While reading this book this morning, a phrase from a Kenneth Patchen recording kept popping up in my mind:

"The tune's got shoes!"

Hank delivers a mobile, active poetry that works the idea of form down to the edge of the line, and I'd even go so far as to say he seems to be driving (and succeeding) at the speech-based, intuitive form that I wanted (and sometimes got) while writing A Normal Line of Work. I appreciate the developed, self-conscious, rotund, country-music phrase-turning pathos (& pith) of Smith's poems. Some poetry must be played out. But as I say this, I wonder if, like Bruce Andrews before him, there is a necessary need to hear the poet to know the meter.
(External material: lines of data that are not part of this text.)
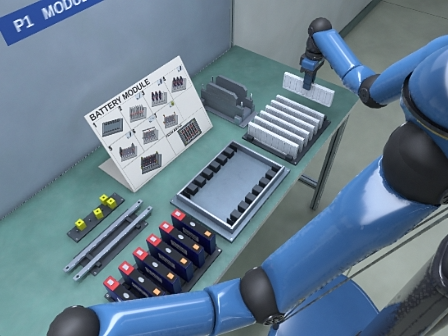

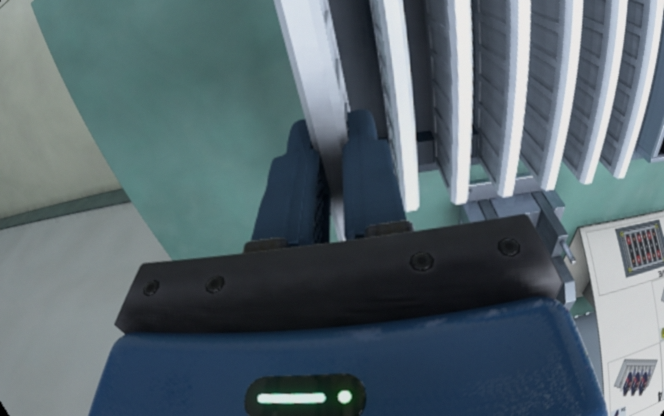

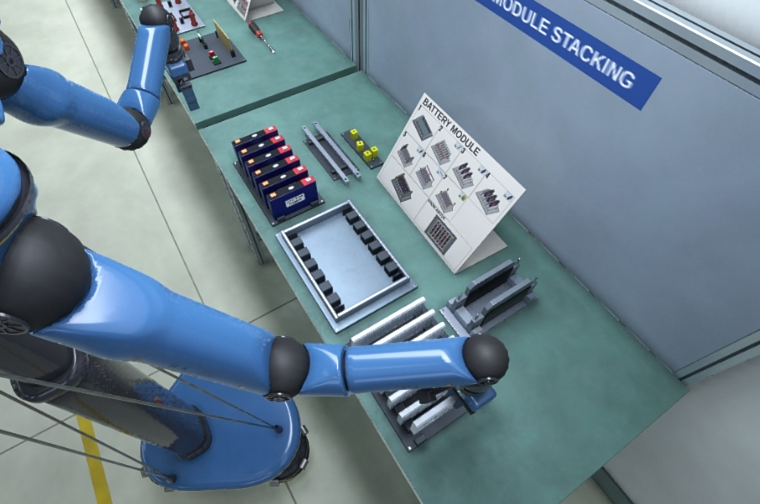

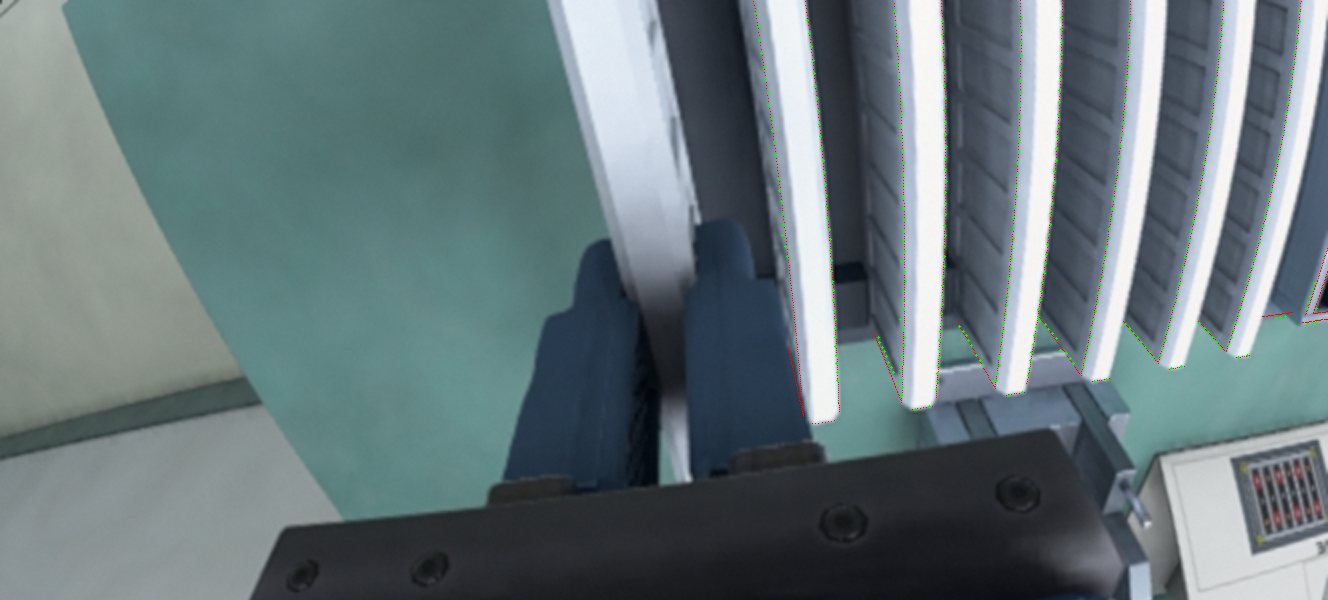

I'm not sure of this necessity here, as I wasn't sure of it before hearing Andrews. Yet a poetry driven at a certain pitch should be allowed this obligation. We should be willing take seriously a poetry that depends on its performance. Here are some lines that take up griefs as they kneel down on subaltern greaves, but still outsmart the schmertz with their comprehensiveness:

then what am i but a cog
waiting on the gentle barbarism
of the next cog over
to give click


This is from the poem "*$^%#*^%$#" (or page 68), and could stand as a fitting comment on how bloggers, twits, or other anxiety-ridden desk serfs discover their self-worth almost exclusively on the virtual visits of others--on their "analytics," rather than on what may matter even more: paychecks. Just take a look at the discussion currently going on about the Huffington Post's big payoff while it is still wanting to post articles without paying authors a dime, since "exposure" is purported to be reward enough. And there is also the fact that the New York Times will now require paid digital subscriptions. Hot topics aside, the best thing about Hank's musicality is the developed, formal poetics of its paragrams--those words we want to be there, as in the last line: that we're waiting for somebody to give a shit, among other possibilities. There is also a wealth of evocative phrasing and colorful speech that tumbles along in the well-worn grooves of our inherited phrases and intonation patterns. I think this is what Patchen meant when he said "the tune's got shoes." It's what I mean about Hank.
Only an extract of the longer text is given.